Alors bien sûr, il y a des choses qui s’améliorent : salle de convivialité, modernisation (comme il se doit pour une grande boite comme total), des managers en partie sensibilisés aux aspects humains, de grands mots – au travers des valeurs One Total, une certaine autonomie.
Mais que vaut-elle quand les objectifs sont trop chargés et non prioritisés, quand pour autant tant d’autres points se dégradent ?
Tant d’interrogations accompagnent les ingénieurs et cadres que la CGT a interrogés. Verbatim :
« Mais qu’est-ce qui ne va pas ? Le coût du baril, la difficulté croissante de trouver des barils, la difficulté de vendre des études à cause de 3C et 4C, la tendance à sous-estimer le coût de nos prestations, une qualité de travail dégradée par le manque de moyens…Tout cela est subi ! Le stress, la surcharge de travail que certains acceptent parfois, et jusqu’à quel point ? S’améliorer, oui mais avec des moyens. Ce n’est pas aux cadres de subir le choix contestable de réduire les coûts « coute que coute » : tâches ingrates perte d’intérêt du travail, baisse du confort…
Développement de carrière
« Les jeunes ne sont plus choyés comme ils avaient pu l’être. Ils n’ont plus ce sentiment d’être fiers de travailler chez Total comme avant. A force d’entendre que la normalité serait de changer d’entreprise tous les 5 ans, ils vont finir par s’en convaincre… »

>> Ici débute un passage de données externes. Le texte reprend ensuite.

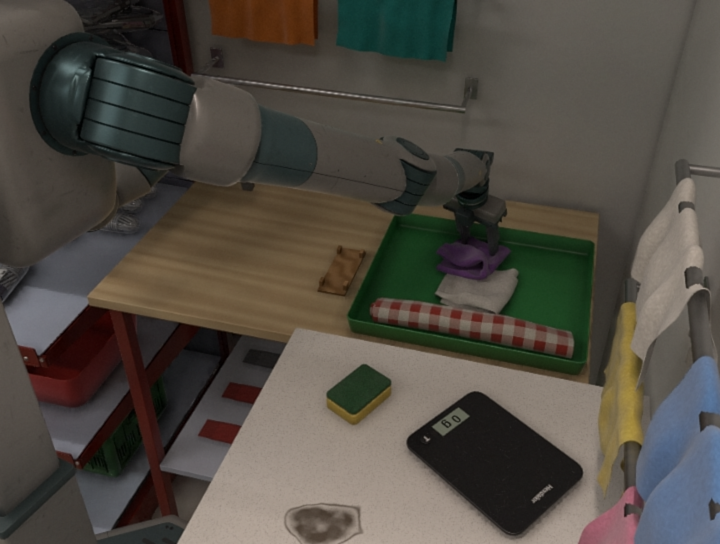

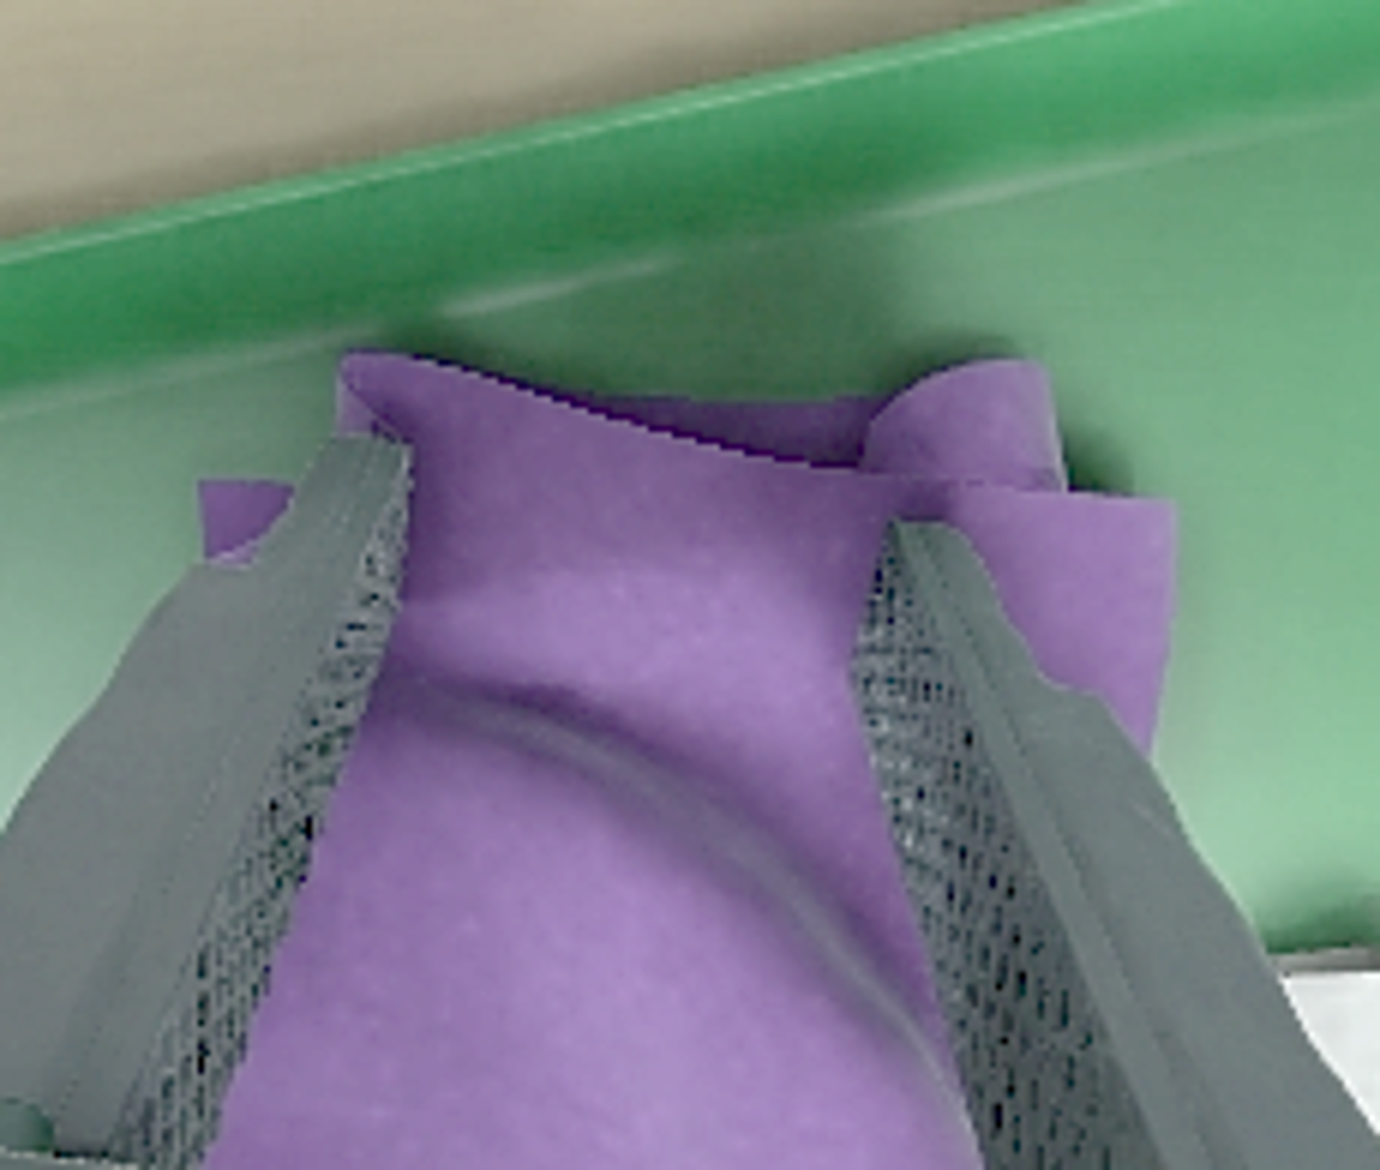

Vie privée/vie professionnelle
T’as t’on prévenu assez tôt de ton mouvement à l’été ? «Non, cela me semble pourtant important de pouvoir anticiper pour mon recouvrement et pour l’organisation de ma vie de famille »
Opportunités en filiale
« La baisse du nombre d’expatriation pose un problème de motivation par rapport au savoir faire et ce pour quoi on est entré dans le groupe. » « Les préférences de mouvement ne sont pas écoutées. » As-tu pu négocier les conditions d’expatriation ? «Non, j’ai cru comprendre qu’expatriation rimait plutôt avec information que négociation ! »
Innovation
Alors as-tu pu monter un dossier innovation ? « J’aimerais bien mais les tâches routinières ne me laissent pas le temps, ni l’énergie ». « Intelligence artificielle : pourquoi pas mais attention, il y aura besoin d’humain pour préparer les données, et il ne faudrait pas que cela soit une chose en plus à analyser ! »
Formation
Est-ce mes possibilités de formation s’améliorent ? «Non, une de mes formations a été annulée car trop peu d’inscrits/disponibles » «Non, une de mes formations a été annulée car il n’y avait personne d’autre pour faire une étude urgente » «Non, je le sens depuis que la cible a été réduite à 5 jours de formation par an » «Non et pourtant on m’avait vendu un passeport jeune ! »
Tâches quotidiennes
Est-ce que les tâches quotidiennes imprévues diminuent ? « Non, pire elles augmentent ! »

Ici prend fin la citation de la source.